A social media post is much like a billboard on the side of a highway.

And the 700 impressions? Well, that was just the number of cars that drove past.

➡️ Most were thinking about their destination, listening to music, or just zoning out. They were simply not looking for a billboard.
➡️ A small fraction glanced over.
➡️ An incy-wincy fraction actually read the words.
➡️ And finally a microscopic fraction of those felt compelled enough to take the next exit and drive to the store.

When you frame it that way, 40 people getting off the highway to come into your shop is kind of a...wild success!?

This isn't a machine failing; it's a human system working exactly as it has evolved to: slowly and based mostly on trust and attention, not logic.


Your Inner Programmer

My first thought was that the core virtues of a programmer, as defined by Larry Wall, laziness, impatience, and hubris were liabilities in this new, slow world.

But I think I was just applying them incorrectly:

  • Impatience with the slow pace is a good thing. It’s what drove me to build an efficient and repeatable process and cadence (my "📈 Blog Up!" project) so I don't waste time on when to do what. I guess, I’m just impatient with inefficiency, not with the growth itself.
  • Laziness is, I believe, my greatest asset. It’s what forces me to focus on high-leverage, evergreen content instead of disposable daily chatter. I'd rather do the hard work once on a post, something that, hopefully, will invite wave upon wave of enthusiastic readers for years than write 20 shallow posts that would become irrelevant in a couple of months.
  • As for hubris, I'm sure it plays a constructive role in this model but I just haven't figured it out yet 😂

You shouldn't feel discouraged or, even worse, conclude that engineers are not good writers. It's just that you've got to point your engineering mindset at the right problems.


The Gardener

Preaching aside, you may wonder where does that leave me? Well, I've realised that building an audience is nothing like compiling code. 

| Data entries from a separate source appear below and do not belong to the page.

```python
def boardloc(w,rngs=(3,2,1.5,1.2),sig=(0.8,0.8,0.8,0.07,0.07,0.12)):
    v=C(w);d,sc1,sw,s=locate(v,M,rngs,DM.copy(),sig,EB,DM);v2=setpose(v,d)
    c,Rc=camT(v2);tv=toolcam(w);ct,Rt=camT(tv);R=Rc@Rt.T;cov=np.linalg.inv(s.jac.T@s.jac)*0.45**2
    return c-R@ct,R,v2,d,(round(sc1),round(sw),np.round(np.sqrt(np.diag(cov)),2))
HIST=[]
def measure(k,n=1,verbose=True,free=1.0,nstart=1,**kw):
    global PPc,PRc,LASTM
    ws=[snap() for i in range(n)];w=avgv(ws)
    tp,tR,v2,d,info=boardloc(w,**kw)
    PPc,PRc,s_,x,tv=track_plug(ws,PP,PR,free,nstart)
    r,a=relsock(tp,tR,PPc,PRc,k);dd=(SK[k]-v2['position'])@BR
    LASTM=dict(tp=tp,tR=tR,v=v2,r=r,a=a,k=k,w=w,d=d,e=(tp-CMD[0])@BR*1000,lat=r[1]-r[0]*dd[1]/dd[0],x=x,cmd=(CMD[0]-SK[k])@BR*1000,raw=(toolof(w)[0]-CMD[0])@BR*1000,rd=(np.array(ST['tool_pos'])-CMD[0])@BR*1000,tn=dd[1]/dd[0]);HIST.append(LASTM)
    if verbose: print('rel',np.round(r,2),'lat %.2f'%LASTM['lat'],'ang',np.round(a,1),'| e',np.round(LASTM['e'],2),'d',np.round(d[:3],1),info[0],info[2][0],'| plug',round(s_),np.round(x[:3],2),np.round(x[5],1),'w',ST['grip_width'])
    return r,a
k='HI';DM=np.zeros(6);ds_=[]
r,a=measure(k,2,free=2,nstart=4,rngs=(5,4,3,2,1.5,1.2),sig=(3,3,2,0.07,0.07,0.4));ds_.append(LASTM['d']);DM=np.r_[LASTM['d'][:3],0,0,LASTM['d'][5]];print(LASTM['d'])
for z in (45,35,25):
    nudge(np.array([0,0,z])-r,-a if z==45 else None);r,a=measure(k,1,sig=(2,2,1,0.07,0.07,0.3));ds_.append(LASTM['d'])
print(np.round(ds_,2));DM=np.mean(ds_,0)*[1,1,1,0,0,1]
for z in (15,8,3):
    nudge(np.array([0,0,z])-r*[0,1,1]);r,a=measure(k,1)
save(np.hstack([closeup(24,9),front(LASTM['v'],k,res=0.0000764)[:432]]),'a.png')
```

It's very much like growing a garden.

You can’t force a seed to sprout and bear fruit in a day. You can’t A/B test a root system into existence. It just doesn't work that way.

Instead, all you can do is provide the right conditions: good soil (a well-tended blog), consistent watering (a sustainable posting cadence), and sunlight (thoughtful promotion).

Then, you've got to have the patience to let a sophisticated, nondeterministic and organic system grow at its own, natural pace.

It sure is a different kind of work: slower and less certain. But, out of the world of 1s and 0s, it’s the only way to build something that lasts.

 

Have you ever had to reconcile your engineer's mindset with the process of a building a community? Pray, do share your thoughts!